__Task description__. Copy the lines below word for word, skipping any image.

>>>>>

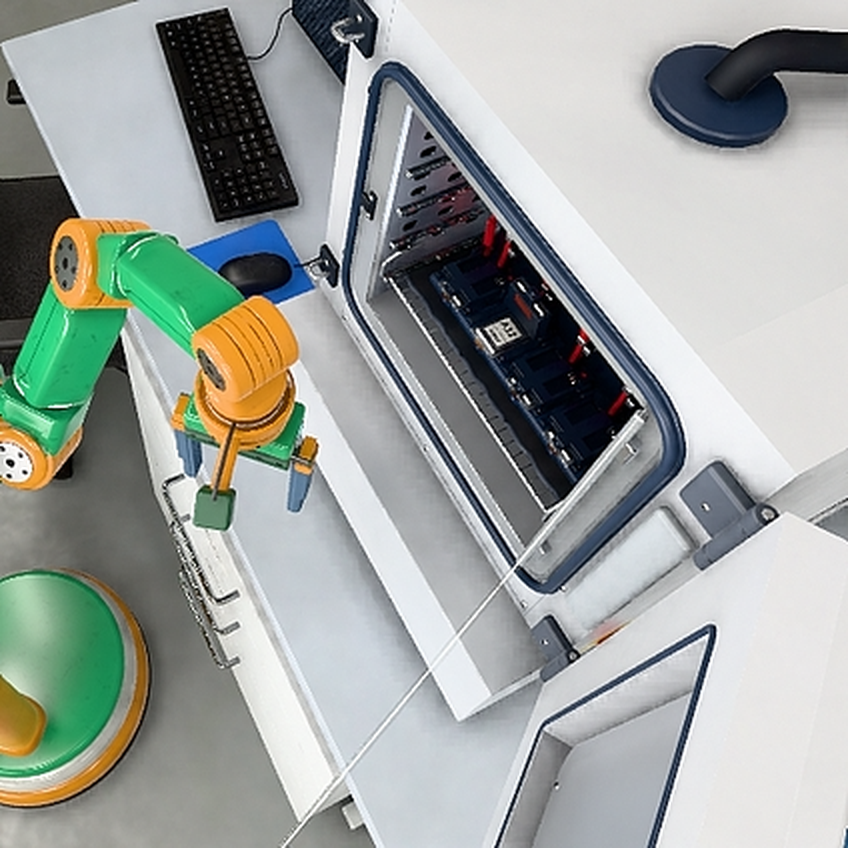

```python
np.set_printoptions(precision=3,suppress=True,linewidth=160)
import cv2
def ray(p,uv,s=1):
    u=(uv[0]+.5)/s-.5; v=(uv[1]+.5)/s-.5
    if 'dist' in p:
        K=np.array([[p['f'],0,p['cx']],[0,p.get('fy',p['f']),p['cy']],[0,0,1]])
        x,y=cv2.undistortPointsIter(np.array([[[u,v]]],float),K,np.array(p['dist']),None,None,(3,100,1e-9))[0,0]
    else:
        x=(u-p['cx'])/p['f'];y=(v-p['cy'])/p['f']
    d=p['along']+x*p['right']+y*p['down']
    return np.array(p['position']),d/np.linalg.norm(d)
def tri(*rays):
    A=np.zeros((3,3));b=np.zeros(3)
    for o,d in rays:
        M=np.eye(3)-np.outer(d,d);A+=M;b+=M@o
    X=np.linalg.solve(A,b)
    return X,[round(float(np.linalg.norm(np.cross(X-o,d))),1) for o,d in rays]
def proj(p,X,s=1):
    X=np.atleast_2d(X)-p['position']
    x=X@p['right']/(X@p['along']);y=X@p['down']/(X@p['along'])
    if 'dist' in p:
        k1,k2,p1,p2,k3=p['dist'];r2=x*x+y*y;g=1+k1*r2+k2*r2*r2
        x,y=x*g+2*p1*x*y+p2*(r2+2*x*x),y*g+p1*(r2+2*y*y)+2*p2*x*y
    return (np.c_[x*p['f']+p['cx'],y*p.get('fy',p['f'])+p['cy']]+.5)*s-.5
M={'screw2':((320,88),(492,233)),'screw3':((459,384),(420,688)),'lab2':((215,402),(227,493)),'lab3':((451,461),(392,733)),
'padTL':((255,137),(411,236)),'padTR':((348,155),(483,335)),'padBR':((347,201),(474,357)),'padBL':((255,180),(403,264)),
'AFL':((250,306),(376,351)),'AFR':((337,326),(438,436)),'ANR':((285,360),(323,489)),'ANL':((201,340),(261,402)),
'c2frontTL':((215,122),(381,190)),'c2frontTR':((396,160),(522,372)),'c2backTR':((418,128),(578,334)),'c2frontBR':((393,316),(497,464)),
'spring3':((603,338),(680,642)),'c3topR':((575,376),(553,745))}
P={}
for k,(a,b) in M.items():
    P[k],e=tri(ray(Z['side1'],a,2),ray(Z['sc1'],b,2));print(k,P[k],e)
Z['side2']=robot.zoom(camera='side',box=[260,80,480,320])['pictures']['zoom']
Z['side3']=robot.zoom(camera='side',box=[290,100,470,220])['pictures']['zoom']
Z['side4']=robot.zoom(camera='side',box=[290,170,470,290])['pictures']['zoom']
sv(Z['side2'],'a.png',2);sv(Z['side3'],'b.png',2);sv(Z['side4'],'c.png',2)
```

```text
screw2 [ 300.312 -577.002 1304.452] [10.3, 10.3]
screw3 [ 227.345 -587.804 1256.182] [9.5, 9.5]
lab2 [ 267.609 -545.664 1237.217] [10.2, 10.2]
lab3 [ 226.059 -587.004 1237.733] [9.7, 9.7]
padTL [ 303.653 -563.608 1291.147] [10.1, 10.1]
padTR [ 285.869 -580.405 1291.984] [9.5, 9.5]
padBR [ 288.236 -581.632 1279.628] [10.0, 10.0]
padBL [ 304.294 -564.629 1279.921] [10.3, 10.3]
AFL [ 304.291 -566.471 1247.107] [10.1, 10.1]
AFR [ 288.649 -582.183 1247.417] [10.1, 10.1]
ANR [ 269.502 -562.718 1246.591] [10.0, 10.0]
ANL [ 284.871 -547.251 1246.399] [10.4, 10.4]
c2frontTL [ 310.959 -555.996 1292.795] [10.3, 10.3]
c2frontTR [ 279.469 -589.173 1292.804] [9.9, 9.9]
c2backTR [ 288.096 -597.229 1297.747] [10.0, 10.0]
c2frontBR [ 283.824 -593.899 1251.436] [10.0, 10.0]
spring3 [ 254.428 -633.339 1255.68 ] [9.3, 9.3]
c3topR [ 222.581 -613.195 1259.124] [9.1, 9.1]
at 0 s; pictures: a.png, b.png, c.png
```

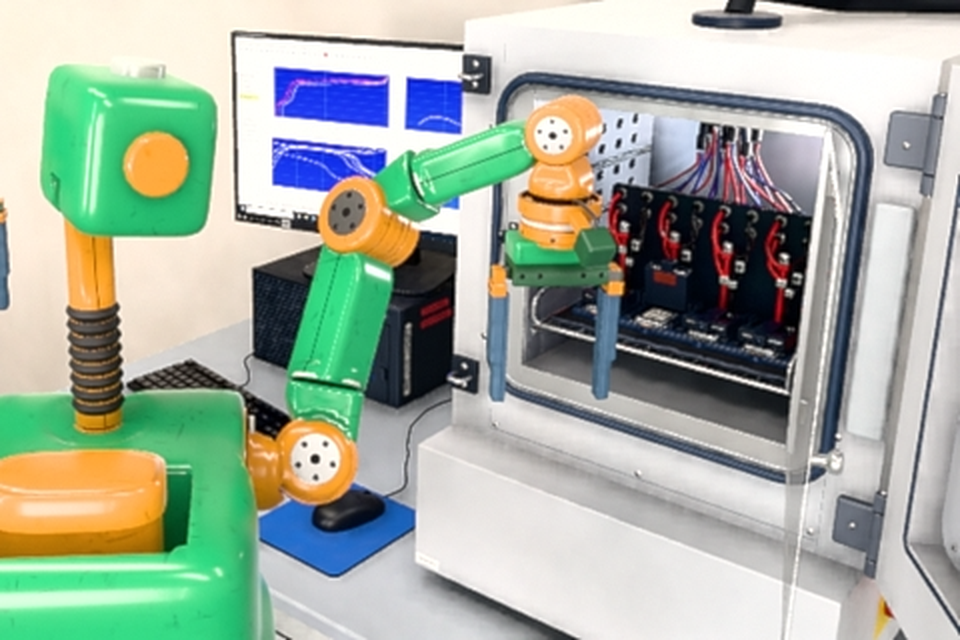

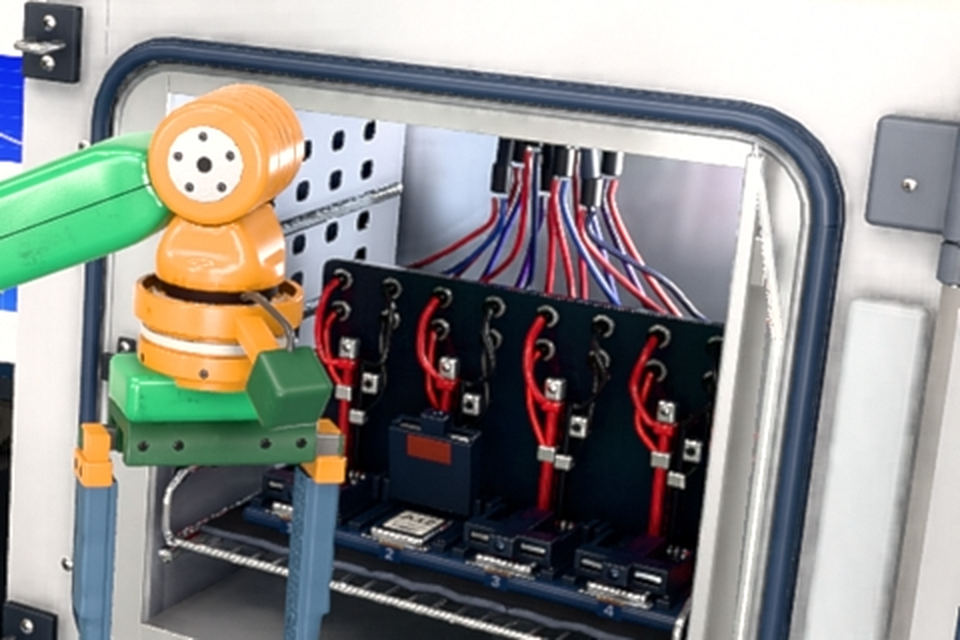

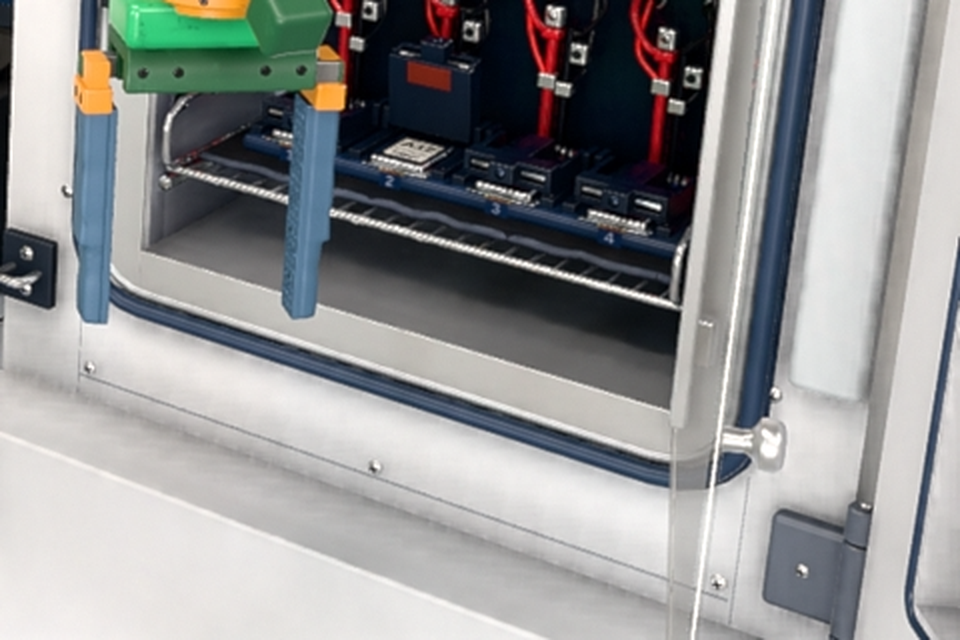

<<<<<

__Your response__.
```python
np.set_printoptions(precision=3,suppress=True,linewidth=160)
import cv2
def ray(p,uv,s=1):
    u=(uv[0]+.5)/s-.5; v=(uv[1]+.5)/s-.5
    if 'dist' in p:
        K=np.array([[p['f'],0,p['cx']],[0,p.get('fy',p['f']),p['cy']],[0,0,1]])
        x,y=cv2.undistortPointsIter(np.array([[[u,v]]],float),K,np.array(p['dist']),None,None,(3,100,1e-9))[0,0]
    else:
        x=(u-p['cx'])/p['f'];y=(v-p['cy'])/p['f']
    d=p['along']+x*p['right']+y*p['down']
    return np.array(p['position']),d/np.linalg.norm(d)
def tri(*rays):
    A=np.zeros((3,3));b=np.zeros(3)
    for o,d in rays:
        M=np.eye(3)-np.outer(d,d);A+=M;b+=M@o
    X=np.linalg.solve(A,b)
    return X,[round(float(np.linalg.norm(np.cross(X-o,d))),1) for o,d in rays]
def proj(p,X,s=1):
    X=np.atleast_2d(X)-p['position']
    x=X@p['right']/(X@p['along']);y=X@p['down']/(X@p['along'])
    if 'dist' in p:
        k1,k2,p1,p2,k3=p['dist'];r2=x*x+y*y;g=1+k1*r2+k2*r2*r2
        x,y=x*g+2*p1*x*y+p2*(r2+2*x*x),y*g+p1*(r2+2*y*y)+2*p2*x*y
    return (np.c_[x*p['f']+p['cx'],y*p.get('fy',p['f'])+p['cy']]+.5)*s-.5
M={'screw2':((320,88),(492,233)),'screw3':((459,384),(420,688)),'lab2':((215,402),(227,493)),'lab3':((451,461),(392,733)),
'padTL':((255,137),(411,236)),'padTR':((348,155),(483,335)),'padBR':((347,201),(474,357)),'padBL':((255,180),(403,264)),
'AFL':((250,306),(376,351)),'AFR':((337,326),(438,436)),'ANR':((285,360),(323,489)),'ANL':((201,340),(261,402)),
'c2frontTL':((215,122),(381,190)),'c2frontTR':((396,160),(522,372)),'c2backTR':((418,128),(578,334)),'c2frontBR':((393,316),(497,464)),
'spring3':((603,338),(680,642)),'c3topR':((575,376),(553,745))}
P={}
for k,(a,b) in M.items():
    P[k],e=tri(ray(Z['side1'],a,2),ray(Z['sc1'],b,2));print(k,P[k],e)
Z['side2']=robot.zoom(camera='side',box=[260,80,480,320])['pictures']['zoom']
Z['side3']=robot.zoom(camera='side',box=[290,100,470,220])['pictures']['zoom']
Z['side4']=robot.zoom(camera='side',box=[290,170,470,290])['pictures']['zoom']
sv(Z['side2'],'a.png',2);sv(Z['side3'],'b.png',2);sv(Z['side4'],'c.png',2)
```

```text
screw2 [ 300.312 -577.002 1304.452] [10.3, 10.3]
screw3 [ 227.345 -587.804 1256.182] [9.5, 9.5]
lab2 [ 267.609 -545.664 1237.217] [10.2, 10.2]
lab3 [ 226.059 -587.004 1237.733] [9.7, 9.7]
padTL [ 303.653 -563.608 1291.147] [10.1, 10.1]
padTR [ 285.869 -580.405 1291.984] [9.5, 9.5]
padBR [ 288.236 -581.632 1279.628] [10.0, 10.0]
padBL [ 304.294 -564.629 1279.921] [10.3, 10.3]
AFL [ 304.291 -566.471 1247.107] [10.1, 10.1]
AFR [ 288.649 -582.183 1247.417] [10.1, 10.1]
ANR [ 269.502 -562.718 1246.591] [10.0, 10.0]
ANL [ 284.871 -547.251 1246.399] [10.4, 10.4]
c2frontTL [ 310.959 -555.996 1292.795] [10.3, 10.3]
c2frontTR [ 279.469 -589.173 1292.804] [9.9, 9.9]
c2backTR [ 288.096 -597.229 1297.747] [10.0, 10.0]
c2frontBR [ 283.824 -593.899 1251.436] [10.0, 10.0]
spring3 [ 254.428 -633.339 1255.68 ] [9.3, 9.3]
c3topR [ 222.581 -613.195 1259.124] [9.1, 9.1]
at 0 s; pictures: a.png, b.png, c.png
```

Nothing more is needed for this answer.